Joseph Bernelle (5 October 1785 Versailles, France Versailles, France 7 January 1871 Paris, France) was a French Army officer who commanded the French Foreign Legion during the Carlist War.

==Early years and Grande Armée service==
He was born in 1785 to General Pierre-Antoine and his wife, Lady Marguerite Desnoyers. He entered the École spéciale militaire de Saint-Cyr in 1801 and was commissioned as sous-lieutenant in 1803. He participated in the Italian Campaigns of the French Consulate and First French Empire from 1811. He was present at the Battle of Waterloo. He eventually obtained the rank of Chef de brigade or Colonel and Aide de Camp to General Curial.

==The Foreign Legion==
In 1830 the French invaded Algeria and disbanded the seven regiments of Swiss and Germans in the French Army. The Legion was formed on 10 March 1831. The Legion was initially formed of the following battalions.

- 1st, 2nd and 3rd - trained ex-soldiers from the Swiss and Hohenlohe regiments.
- 4th - Spanish (disbanded in Feb 1834 to release them for service at home in the First Carlist War)
- 5th - Sardinians and Italians
- 6th - Dutch and Belgians
- 7th/4th - Poles (not completed until February 1834, whereupon it replaced the Spanish 4th.
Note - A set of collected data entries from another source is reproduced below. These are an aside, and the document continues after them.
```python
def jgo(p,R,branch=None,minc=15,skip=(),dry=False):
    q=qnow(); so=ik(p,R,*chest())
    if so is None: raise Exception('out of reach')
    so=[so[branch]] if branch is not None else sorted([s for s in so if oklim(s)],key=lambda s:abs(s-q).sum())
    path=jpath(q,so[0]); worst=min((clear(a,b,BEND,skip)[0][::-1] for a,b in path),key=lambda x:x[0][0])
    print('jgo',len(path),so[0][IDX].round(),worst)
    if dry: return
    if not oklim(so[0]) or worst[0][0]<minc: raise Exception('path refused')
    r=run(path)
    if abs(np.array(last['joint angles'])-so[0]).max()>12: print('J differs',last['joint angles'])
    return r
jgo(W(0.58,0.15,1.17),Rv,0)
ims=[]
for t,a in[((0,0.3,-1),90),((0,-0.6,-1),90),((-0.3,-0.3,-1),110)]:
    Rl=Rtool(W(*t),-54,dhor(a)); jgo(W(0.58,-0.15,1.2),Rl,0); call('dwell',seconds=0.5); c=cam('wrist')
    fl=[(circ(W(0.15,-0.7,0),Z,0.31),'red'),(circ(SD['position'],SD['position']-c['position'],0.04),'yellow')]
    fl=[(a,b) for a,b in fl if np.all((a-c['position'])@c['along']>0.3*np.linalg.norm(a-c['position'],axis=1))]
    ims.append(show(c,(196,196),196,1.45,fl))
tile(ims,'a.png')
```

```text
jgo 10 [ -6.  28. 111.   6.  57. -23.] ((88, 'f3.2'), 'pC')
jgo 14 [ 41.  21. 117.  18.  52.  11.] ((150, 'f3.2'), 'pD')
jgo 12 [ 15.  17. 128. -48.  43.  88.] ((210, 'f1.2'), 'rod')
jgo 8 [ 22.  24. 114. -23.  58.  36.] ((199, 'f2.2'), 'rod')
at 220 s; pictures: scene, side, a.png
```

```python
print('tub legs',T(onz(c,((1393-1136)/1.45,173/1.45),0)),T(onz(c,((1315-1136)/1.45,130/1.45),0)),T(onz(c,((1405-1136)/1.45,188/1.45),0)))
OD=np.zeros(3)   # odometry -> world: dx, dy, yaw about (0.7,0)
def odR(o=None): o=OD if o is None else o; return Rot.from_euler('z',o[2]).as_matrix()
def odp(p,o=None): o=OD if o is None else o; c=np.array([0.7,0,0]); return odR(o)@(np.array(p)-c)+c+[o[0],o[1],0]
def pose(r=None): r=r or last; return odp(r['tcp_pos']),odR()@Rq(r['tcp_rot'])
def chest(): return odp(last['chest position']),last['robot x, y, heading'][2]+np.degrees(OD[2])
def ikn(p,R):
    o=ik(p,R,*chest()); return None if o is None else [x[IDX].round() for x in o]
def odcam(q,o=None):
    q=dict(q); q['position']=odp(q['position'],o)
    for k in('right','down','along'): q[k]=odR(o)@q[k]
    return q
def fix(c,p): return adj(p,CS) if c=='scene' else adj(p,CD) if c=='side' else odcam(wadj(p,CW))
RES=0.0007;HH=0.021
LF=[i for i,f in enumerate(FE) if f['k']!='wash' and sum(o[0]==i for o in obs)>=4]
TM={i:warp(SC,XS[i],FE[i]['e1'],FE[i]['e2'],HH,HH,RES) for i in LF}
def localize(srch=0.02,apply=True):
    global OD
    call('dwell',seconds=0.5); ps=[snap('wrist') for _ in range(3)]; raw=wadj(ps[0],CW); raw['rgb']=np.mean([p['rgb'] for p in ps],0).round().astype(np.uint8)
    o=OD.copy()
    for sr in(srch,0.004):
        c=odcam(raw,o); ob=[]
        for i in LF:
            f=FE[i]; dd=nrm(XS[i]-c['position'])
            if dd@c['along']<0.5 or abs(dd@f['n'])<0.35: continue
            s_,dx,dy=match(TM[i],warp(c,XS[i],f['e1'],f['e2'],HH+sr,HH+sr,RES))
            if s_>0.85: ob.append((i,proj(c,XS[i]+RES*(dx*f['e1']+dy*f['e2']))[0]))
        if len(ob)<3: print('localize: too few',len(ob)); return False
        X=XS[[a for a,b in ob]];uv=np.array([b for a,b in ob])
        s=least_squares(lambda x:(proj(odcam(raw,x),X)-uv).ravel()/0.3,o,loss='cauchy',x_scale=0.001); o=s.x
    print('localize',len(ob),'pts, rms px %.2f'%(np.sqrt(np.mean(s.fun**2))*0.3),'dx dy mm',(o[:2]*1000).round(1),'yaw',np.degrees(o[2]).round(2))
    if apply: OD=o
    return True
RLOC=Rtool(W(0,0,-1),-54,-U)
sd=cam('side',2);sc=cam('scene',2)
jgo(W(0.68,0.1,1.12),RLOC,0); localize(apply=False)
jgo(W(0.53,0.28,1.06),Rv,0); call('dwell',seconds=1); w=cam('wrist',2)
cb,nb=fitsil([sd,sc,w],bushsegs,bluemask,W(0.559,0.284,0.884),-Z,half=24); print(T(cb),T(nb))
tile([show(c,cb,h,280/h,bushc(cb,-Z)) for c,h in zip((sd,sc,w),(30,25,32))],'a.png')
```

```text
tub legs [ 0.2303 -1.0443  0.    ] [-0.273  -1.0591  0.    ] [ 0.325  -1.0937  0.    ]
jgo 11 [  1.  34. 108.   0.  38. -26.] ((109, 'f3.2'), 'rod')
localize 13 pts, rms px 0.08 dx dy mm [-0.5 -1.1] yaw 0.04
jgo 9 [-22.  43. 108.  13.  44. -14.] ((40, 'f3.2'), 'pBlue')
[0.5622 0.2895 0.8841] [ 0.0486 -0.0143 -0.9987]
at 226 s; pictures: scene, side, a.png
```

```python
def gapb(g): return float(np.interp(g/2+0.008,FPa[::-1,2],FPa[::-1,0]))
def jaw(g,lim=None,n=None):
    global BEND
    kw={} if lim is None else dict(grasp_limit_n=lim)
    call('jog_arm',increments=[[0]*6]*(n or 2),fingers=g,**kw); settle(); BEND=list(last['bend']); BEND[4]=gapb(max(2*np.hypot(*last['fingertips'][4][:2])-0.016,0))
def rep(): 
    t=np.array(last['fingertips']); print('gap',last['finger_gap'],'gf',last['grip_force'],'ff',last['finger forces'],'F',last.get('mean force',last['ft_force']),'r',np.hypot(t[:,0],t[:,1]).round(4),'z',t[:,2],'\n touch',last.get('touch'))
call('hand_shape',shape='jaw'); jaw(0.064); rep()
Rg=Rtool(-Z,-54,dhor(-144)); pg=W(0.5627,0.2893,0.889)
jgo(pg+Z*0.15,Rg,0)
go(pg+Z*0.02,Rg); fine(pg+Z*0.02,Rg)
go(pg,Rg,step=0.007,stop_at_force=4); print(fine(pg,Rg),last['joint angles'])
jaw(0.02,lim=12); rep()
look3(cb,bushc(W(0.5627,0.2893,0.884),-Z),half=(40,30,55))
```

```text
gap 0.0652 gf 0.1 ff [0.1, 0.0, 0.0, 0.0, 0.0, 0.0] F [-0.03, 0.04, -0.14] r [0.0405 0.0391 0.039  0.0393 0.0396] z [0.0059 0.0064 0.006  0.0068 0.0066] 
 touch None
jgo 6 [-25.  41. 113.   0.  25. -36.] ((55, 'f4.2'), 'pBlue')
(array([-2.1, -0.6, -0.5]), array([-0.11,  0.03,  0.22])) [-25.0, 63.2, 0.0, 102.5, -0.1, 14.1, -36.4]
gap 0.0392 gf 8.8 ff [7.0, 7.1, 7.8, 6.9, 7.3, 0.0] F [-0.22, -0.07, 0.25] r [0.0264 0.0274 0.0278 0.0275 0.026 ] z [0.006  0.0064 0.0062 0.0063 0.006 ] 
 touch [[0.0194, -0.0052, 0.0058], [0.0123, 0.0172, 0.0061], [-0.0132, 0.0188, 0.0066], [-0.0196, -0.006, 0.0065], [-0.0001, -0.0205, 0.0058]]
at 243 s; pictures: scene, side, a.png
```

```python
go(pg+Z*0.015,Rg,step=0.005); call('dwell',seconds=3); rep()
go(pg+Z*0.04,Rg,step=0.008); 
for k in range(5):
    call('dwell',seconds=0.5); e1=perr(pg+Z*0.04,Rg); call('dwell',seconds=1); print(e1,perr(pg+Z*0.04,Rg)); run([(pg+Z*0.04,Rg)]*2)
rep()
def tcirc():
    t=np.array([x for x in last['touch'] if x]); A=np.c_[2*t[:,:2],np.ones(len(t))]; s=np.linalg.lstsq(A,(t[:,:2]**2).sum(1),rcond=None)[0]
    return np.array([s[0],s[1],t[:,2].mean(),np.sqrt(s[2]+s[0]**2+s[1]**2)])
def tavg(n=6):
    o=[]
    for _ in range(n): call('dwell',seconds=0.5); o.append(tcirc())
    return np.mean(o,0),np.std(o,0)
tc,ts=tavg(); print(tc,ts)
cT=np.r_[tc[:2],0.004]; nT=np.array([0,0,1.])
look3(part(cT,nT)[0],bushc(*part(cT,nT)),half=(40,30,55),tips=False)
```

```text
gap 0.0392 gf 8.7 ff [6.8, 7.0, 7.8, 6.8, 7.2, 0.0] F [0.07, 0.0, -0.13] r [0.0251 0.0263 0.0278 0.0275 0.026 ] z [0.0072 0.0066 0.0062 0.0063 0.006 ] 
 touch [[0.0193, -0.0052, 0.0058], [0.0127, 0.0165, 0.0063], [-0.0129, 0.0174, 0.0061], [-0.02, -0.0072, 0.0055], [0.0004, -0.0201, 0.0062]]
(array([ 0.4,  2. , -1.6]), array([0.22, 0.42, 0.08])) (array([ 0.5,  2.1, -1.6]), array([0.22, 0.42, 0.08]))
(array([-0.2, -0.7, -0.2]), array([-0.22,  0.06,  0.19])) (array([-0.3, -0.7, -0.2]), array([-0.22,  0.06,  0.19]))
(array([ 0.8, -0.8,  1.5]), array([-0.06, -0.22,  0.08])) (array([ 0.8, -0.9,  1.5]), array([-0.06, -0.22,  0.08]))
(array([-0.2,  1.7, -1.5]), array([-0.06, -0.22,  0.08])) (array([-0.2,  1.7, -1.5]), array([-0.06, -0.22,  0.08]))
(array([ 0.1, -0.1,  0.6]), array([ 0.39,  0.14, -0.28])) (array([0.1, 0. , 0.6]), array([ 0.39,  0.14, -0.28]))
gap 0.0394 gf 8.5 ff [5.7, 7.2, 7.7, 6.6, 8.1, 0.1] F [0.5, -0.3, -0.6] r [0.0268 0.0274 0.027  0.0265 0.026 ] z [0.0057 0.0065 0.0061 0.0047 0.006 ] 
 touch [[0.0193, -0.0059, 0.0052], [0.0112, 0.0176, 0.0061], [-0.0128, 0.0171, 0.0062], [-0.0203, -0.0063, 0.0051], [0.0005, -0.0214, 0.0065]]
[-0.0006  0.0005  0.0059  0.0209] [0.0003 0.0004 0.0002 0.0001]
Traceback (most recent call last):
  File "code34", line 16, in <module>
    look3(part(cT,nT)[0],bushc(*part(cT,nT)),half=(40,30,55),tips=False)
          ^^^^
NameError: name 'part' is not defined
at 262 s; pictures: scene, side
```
In Spring of 1835, the French Government handed the use of the Legion to the Spanish Government in order to fight Don Carlos. Colonel Bernelle was given command and the local rank of General. He landed his troops on 17 August 1835 at Tarragona, where he had command of 123 officers and 4,000 men. He soon disbanded the nationally organized battalions and embraced the policy of amalgamation, with French as a common tongue. It 1836, Bernelle organized an artillery battery and three squadrons of Polish Lancers. On 24 May 1836, Bernelle and his men, " attacked Carlists threatening the garrison at Zubiri, northeast of Pamplona near Larrasoaña. Fighting in heavy snow the Carlists were driven off with over 100 casualties, and 30 prisoners executed as a reprisal...." On 26 April, they defeated another Carlist force at the Battle of Terapegui, and again at 2nd Zubiri. Despite his successes, Bernelle was withdrawn 'due to complains about the neglect of his men. He was relieved by Colonel Joseph Conrad who was killed in action by the Carlists on 2 June 1837 at the Battle of Barbastro.